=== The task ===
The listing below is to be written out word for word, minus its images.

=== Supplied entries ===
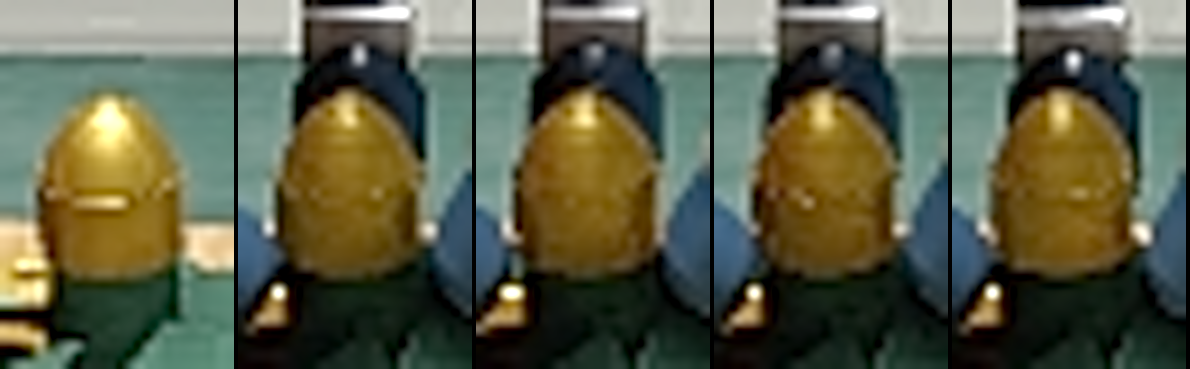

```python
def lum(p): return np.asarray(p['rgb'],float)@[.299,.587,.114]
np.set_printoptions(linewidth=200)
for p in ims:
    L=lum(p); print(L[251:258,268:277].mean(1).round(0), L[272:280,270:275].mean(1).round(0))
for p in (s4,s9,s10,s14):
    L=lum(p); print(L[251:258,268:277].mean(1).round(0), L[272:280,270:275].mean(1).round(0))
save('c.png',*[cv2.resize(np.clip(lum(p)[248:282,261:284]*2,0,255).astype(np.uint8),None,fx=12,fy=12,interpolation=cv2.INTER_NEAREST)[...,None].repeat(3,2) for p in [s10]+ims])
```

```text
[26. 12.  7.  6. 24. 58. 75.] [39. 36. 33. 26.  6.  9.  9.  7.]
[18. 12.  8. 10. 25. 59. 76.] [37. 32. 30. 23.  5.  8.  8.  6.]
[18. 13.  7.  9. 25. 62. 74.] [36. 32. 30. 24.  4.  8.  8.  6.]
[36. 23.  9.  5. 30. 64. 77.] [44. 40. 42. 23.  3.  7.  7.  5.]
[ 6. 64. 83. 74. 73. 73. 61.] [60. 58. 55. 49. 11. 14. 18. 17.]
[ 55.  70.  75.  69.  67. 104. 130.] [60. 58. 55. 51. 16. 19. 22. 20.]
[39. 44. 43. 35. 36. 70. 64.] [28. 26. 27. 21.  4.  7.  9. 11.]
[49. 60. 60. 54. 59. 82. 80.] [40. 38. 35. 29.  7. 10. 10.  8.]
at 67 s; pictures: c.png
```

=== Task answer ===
```python
def lum(p): return np.asarray(p['rgb'],float)@[.299,.587,.114]
np.set_printoptions(linewidth=200)
for p in ims:
    L=lum(p); print(L[251:258,268:277].mean(1).round(0), L[272:280,270:275].mean(1).round(0))
for p in (s4,s9,s10,s14):
    L=lum(p); print(L[251:258,268:277].mean(1).round(0), L[272:280,270:275].mean(1).round(0))
save('c.png',*[cv2.resize(np.clip(lum(p)[248:282,261:284]*2,0,255).astype(np.uint8),None,fx=12,fy=12,interpolation=cv2.INTER_NEAREST)[...,None].repeat(3,2) for p in [s10]+ims])
```

```text
[26. 12.  7.  6. 24. 58. 75.] [39. 36. 33. 26.  6.  9.  9.  7.]
[18. 12.  8. 10. 25. 59. 76.] [37. 32. 30. 23.  5.  8.  8.  6.]
[18. 13.  7.  9. 25. 62. 74.] [36. 32. 30. 24.  4.  8.  8.  6.]
[36. 23.  9.  5. 30. 64. 77.] [44. 40. 42. 23.  3.  7.  7.  5.]
[ 6. 64. 83. 74. 73. 73. 61.] [60. 58. 55. 49. 11. 14. 18. 17.]
[ 55.  70.  75.  69.  67. 104. 130.] [60. 58. 55. 51. 16. 19. 22. 20.]
[39. 44. 43. 35. 36. 70. 64.] [28. 26. 27. 21.  4.  7.  9. 11.]
[49. 60. 60. 54. 59. 82. 80.] [40. 38. 35. 29.  7. 10. 10.  8.]
at 67 s; pictures: c.png
```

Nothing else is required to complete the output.